Aku pun jujur saja tak
mampu membedakannya. Ada yang tak mengenakan topeng, tapi perilakunya seperti
seseorang yang bertopeng—kita-kira apa ia juga menunggang kuda? Ayolah, mari
cermati fenomena ini. mari sedikit leluasa tebarkan pandangan kalian. Bagaimana
kalau aku yang memulainya? Biar ku lempar dulu pendapatku. O, silahkan saja
kalian mengakap sederet ide terbangku yang bersayap.
Baiklah,
aku akan segera menangkapnya dan memikirkannya. (Salah satu pemain bertanya)
Ya, kau benar itu
selagi tak ada awan gelap menyembunyikannya, dan sebelum angin yang terlalu
kencang diatas melayangkannya terlalu jauh. Kejarlah! Tangkap segera!
Tapi,
apa tidak sebaiknya kau dulu yang mengemukakan pendapatmu?! (salah satu pemain bertanya)
Baiklah, baiklah......
aku berpendapat bahwa topeng itu perangkat tiruan wajah.
Apa
mungkin seperti ‘mimesis’ atau bahasa lain dari imitasi atau copy atau palsu?

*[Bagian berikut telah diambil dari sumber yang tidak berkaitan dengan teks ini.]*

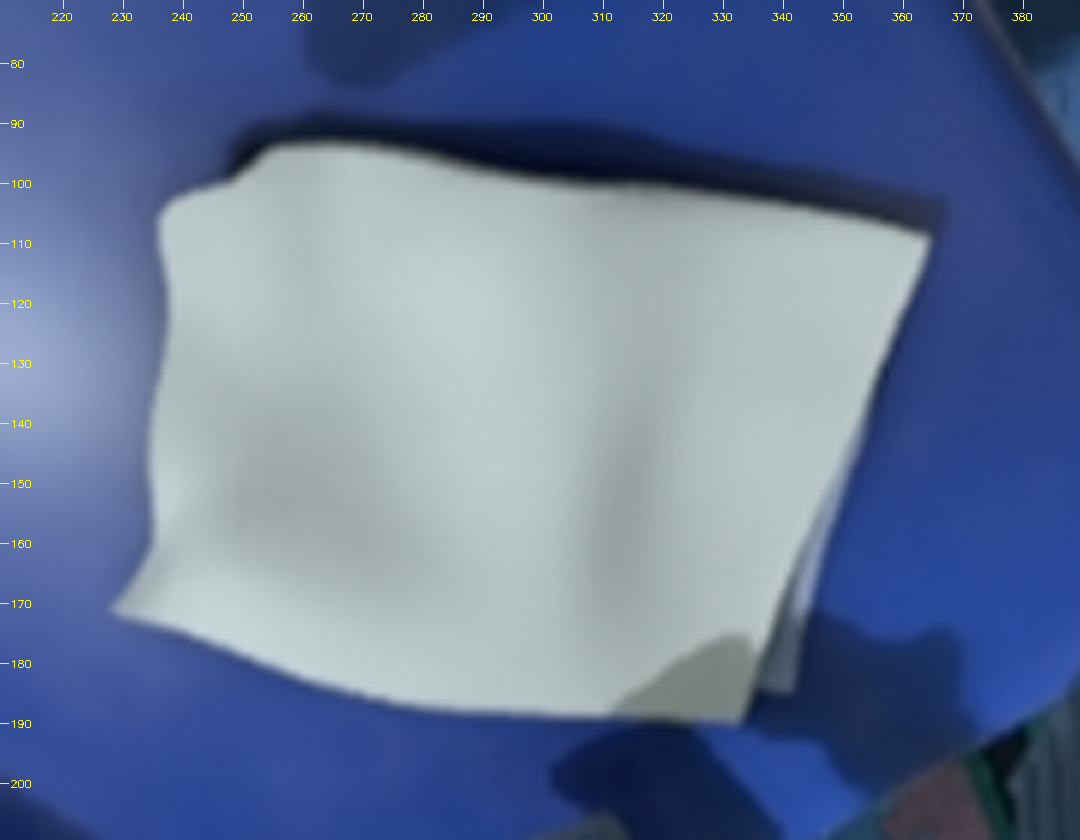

Adalah seperti yang Aristoteles melihat mimesis itu lebih dari sekedar imitasi
terhadap realita. Menurutnya konsep ini merajuk pada representasi dari
tipe-tipe dan tindakan manusia pada umumnya dari pada imitasi dari alam. (salah satu pemain bertanya)
Apa? Kau bilang itu
‘mimesis’? Tunggu, tunggu dulu... itu bukan peniruan yang diambil dari kenyataan tanpa upya merekayasa. Topeng
yang ku maksud, oh, tentu saja manipulasi diri sendiri pada suatu figur ideal.
Apa
yang kau maksud topeng yang berwajah seperti badut yang lucu dan konyol? (salah satu pemain bertanya)
Hmmm.... baiklah. Kau
bertanya apa topeng itu berwajah badut, suka melucu dan bertingkah laku konyol.

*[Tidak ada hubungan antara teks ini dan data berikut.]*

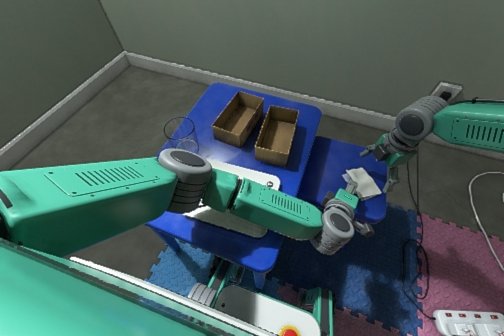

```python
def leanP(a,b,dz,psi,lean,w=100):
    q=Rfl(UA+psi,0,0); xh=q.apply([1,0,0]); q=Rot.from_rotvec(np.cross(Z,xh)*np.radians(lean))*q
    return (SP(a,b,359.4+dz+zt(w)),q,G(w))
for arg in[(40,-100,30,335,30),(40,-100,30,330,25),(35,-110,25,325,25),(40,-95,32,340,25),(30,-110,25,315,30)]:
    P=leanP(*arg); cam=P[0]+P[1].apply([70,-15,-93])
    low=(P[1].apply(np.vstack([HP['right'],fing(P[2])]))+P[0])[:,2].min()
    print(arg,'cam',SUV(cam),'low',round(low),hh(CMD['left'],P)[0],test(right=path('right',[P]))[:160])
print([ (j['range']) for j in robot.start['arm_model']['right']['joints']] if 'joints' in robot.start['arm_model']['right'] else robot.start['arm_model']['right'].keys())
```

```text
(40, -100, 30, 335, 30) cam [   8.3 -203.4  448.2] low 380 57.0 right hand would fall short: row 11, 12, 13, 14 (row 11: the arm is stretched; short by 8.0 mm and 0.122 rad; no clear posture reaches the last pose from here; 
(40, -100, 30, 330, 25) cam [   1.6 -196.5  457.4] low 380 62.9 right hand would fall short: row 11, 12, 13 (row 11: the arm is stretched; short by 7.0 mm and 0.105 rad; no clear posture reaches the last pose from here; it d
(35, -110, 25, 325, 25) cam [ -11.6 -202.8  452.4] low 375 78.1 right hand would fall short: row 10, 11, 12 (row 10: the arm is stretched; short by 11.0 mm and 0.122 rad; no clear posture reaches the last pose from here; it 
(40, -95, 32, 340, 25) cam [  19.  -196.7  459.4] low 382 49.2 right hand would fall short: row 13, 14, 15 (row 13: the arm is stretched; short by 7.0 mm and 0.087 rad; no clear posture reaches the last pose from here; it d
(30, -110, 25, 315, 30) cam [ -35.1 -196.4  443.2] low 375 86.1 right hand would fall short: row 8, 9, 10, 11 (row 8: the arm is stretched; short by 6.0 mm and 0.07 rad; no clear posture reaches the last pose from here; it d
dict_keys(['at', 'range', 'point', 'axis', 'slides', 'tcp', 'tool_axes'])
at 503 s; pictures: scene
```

Aku sedikit gambaran padamu. Topeng itu bisa saja berwajah badut humoris tetapi
berhati seperti yang dimiliki sang raja hutan yang ganas. Bagaimana bisa?

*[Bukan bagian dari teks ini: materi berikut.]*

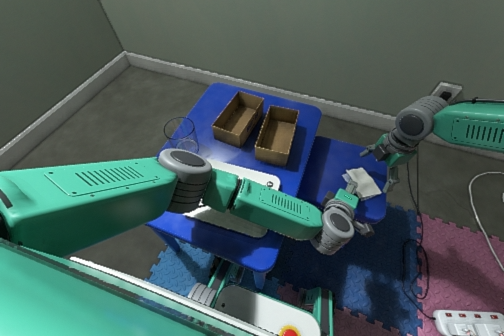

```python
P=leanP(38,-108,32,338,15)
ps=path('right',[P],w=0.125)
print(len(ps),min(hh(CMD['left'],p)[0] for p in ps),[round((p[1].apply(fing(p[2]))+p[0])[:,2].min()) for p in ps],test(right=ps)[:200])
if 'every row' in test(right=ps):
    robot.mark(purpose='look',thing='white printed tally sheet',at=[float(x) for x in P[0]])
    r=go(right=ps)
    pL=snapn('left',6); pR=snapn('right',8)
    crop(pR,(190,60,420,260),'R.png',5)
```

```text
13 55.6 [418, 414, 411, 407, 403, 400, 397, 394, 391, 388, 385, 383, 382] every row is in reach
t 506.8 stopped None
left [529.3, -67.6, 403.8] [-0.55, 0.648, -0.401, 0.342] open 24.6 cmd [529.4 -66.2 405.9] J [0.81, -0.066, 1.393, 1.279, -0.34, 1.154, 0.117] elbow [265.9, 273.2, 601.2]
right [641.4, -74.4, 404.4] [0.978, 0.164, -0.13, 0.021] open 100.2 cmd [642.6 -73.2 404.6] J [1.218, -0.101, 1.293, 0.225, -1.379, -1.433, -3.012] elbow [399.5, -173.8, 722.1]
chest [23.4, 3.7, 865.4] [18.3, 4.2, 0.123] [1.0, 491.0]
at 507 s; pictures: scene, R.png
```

Silahkan kau bertanya lagi padaku. Hanya saja aku berpendapat bahwa keramahan tertentu belum bisa tulus
sebagaimana yang ditampilkan.
Nah, kau jadi penasaran
kan? Aku anjurkan padamu agar gemar mengamati orang-orang disekililing dirimu
saja. Banyak diantara mereka yang bersembunyi dari diri sendiri yang
sebenarnya.
Bagaimana kalu kuberi
contoh secara sekilas saja? Bisa kau dapati penjelasan yang terang? Aku mungkin
cenderung mau mengatakan bahwa orang-orang bertopeng sering berahasia. Lalu,
bisa saja mereka menunggan kuda dengan sebilah pedang anggar yang pipih dipinggang
kiri. Hahahahahaha........ kau tentu kini mengira mereka para pengikut zorro,
bukan? Santai saja dulu. waktu kita masih banyak untuk membahasnya. Jangan terlalu tegang sarafmu.
Mau cicipi dulu
penganannya. Hmmm... sepertinya panitia tidak menyiapkan sedikit snack untuk
kita. Atau mungkin minum saja dulu. Tapi minum pun tak ada juga. apa boleh
buat?
Baiklah, mari kita
diskusikan lagi.
Tahu tidak kau? Orang
yang mengenakan topeng sebenarnya mencoba untuk berperan ganda. Seperti
orang-orang munafik. Ia ingin berperan sebagai aktor yang begitu didambakannya,
dan sekaligus tentu saja ia juga ingin menyutradarai peran yang
dikonsepkan dalam kehendaknya sendiri.
Makanya banyak rekayasa yang dilakukan demi penyempurnaan peran yang sedang
ditampilkan.
Alasannya?
(salah satu pemain
bertanya)
Apa kau tanyakan padaku
tentang sebuah alasan? Ah, tentu itu sama saja dengan membicarakan mengapa kita
perlu makan. Dalam kasus orang bertopeng , oh, kawan, kau harus tau semuanya
hanyalah kamufalse. Samaran yang
menutupi bagaimana orang lain bisa
tertipu dengn penampilan sehingga peluang-peluang bisa datang . Lalu? Ah, aku
kira kau pasti tau kelanjutannya,. Selanjutnya tak lain hanyalah jalan untuk
mendapatkan apa yang diincar , merebutnya bukan dengan rampasan tetapi melalui
pesona tampilan yang memukau kesadaran
Sungguh?
Mereka benar-benar melakukan hal itu dengan sempurna. (salah satu pemain bertanya)
Ya, kau benar!. Tentu
saja sebuah metode yang cantik, bukan?
Setting :
Bancsound berhenti.
Para pemain diam sejenak dan terkejut. Nampak bingung dibuatnya. Satu pemain maju kedepan beberapa langkah.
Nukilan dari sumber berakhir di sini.